Standing on the Shoulders of Giants: Reprogramming Visual-Language Model for General Deepfake Detection
Authors: Kaiqing Lin, Yuzhen Lin, Weixiang Li, Taiping Yao, Bin Li
Published: 2024-09-04 12:46:30+00:00
AI Summary
This paper proposes RepDFD, a novel deepfake detection method that repurposes a pre-trained Vision-Language Model (VLM) like CLIP without fine-tuning its internal parameters. It achieves this by learning visual perturbations and adaptive text prompts, significantly improving cross-dataset and cross-manipulation performance.
Abstract
The proliferation of deepfake faces poses huge potential negative impacts on our daily lives. Despite substantial advancements in deepfake detection over these years, the generalizability of existing methods against forgeries from unseen datasets or created by emerging generative models remains constrained. In this paper, inspired by the zero-shot advantages of Vision-Language Models (VLMs), we propose a novel approach that repurposes a well-trained VLM for general deepfake detection. Motivated by the model reprogramming paradigm that manipulates the model prediction via input perturbations, our method can reprogram a pre-trained VLM model (e.g., CLIP) solely based on manipulating its input without tuning the inner parameters.

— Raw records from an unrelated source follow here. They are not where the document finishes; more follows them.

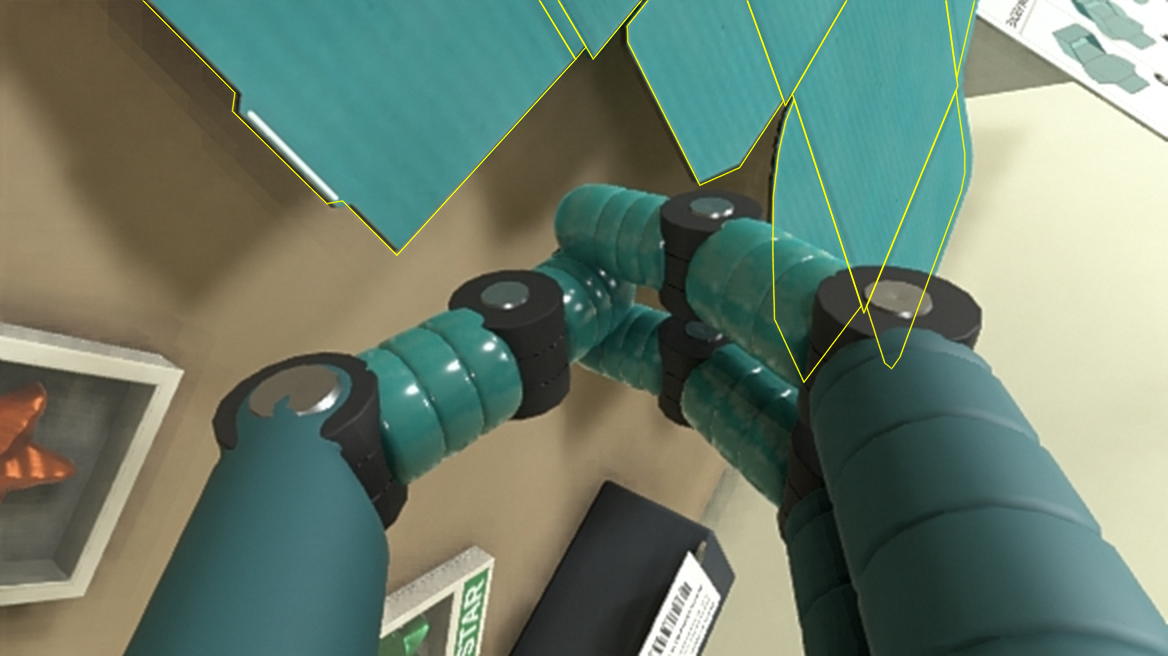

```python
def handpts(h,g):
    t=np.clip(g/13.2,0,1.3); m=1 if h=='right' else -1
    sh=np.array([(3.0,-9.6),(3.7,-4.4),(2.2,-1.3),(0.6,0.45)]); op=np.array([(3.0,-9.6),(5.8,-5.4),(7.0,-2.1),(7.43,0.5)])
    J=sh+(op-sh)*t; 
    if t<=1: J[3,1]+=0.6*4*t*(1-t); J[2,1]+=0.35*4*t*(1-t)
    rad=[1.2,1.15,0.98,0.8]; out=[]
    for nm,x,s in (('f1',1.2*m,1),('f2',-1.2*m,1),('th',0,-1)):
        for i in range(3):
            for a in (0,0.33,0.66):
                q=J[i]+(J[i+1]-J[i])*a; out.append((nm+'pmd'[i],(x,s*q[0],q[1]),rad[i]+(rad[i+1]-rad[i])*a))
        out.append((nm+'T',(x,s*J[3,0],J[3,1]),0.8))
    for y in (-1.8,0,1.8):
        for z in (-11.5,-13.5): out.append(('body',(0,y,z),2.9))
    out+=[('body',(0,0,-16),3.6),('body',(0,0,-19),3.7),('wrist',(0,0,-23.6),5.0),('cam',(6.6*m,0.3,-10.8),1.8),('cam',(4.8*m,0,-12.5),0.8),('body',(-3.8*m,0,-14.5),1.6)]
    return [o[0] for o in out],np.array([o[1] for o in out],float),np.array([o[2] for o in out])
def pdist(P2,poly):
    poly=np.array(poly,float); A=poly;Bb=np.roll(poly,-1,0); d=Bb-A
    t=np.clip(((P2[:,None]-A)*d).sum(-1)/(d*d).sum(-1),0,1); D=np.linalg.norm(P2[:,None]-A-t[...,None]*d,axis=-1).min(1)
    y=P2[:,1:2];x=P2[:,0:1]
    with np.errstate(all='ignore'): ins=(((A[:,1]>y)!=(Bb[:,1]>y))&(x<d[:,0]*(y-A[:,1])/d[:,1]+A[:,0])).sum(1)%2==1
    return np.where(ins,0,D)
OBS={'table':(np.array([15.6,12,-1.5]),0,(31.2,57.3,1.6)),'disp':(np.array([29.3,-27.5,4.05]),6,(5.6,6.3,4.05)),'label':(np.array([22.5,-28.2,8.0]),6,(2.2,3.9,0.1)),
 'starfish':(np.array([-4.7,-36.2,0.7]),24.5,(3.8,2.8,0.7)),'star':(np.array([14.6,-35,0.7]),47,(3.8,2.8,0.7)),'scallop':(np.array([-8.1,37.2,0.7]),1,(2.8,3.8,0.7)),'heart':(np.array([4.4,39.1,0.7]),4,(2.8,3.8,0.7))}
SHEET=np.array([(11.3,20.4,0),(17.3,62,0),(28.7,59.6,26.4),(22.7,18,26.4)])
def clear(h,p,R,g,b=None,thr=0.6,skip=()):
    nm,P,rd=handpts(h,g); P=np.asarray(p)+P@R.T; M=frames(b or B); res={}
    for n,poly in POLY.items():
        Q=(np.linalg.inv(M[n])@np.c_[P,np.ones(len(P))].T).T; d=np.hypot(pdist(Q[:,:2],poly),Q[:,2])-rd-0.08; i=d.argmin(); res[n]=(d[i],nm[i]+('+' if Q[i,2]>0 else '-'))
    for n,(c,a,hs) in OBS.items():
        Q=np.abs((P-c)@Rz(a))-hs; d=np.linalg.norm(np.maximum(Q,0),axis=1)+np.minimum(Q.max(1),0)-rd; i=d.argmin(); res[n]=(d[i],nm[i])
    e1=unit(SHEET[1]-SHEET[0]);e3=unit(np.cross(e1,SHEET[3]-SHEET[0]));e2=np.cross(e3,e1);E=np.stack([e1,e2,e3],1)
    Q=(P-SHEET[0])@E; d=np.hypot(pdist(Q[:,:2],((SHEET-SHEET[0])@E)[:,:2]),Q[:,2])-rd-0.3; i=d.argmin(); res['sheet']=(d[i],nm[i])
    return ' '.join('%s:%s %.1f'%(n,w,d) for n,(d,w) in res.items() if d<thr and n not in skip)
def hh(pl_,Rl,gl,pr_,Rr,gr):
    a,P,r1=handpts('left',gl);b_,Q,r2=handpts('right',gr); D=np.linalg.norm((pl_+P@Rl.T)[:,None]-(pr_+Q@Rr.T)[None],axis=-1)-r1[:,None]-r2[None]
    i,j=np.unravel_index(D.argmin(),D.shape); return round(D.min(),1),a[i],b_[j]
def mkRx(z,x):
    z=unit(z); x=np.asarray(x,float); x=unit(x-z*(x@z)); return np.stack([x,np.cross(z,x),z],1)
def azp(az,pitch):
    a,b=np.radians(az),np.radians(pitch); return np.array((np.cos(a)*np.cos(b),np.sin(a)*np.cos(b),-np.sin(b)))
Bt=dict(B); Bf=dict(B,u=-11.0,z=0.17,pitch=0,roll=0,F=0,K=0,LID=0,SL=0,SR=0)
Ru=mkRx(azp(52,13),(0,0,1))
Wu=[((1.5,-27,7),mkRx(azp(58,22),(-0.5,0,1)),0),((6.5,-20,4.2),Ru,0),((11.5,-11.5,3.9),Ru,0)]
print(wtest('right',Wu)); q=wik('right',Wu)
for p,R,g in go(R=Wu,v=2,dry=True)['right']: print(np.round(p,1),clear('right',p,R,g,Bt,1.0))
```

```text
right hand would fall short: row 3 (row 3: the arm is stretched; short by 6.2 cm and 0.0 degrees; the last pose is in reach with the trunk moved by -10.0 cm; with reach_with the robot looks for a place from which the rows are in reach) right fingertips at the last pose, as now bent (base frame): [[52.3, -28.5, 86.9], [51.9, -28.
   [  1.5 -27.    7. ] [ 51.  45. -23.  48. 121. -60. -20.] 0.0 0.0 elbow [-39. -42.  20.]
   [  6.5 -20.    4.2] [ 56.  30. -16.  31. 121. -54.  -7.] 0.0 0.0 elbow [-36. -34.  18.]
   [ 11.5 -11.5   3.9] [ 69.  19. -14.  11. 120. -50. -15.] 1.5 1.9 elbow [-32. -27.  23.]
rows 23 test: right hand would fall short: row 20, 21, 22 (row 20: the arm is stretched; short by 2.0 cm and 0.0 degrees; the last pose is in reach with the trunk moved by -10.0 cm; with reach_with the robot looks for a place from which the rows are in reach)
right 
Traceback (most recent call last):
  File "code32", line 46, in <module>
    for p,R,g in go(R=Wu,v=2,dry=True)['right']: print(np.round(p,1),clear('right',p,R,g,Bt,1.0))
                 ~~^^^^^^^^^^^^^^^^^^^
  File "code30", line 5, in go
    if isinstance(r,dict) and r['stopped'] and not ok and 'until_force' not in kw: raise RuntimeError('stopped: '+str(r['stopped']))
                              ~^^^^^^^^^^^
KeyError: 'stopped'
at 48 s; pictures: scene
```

First, learnable visual perturbations are used to refine feature extraction for deepfake detection. Then, we exploit information of face embedding to create sample-level adaptative text prompts, improving the performance. Extensive experiments on several popular benchmark datasets demonstrate that (1) the cross-dataset and cross-manipulation performances of deepfake detection can be significantly and consistently improved (e.g., over 88% AUC in cross-dataset setting from FF++ to WildDeepfake); (2) the superior performances are achieved with fewer trainable parameters, making it a promising approach for real-world applications.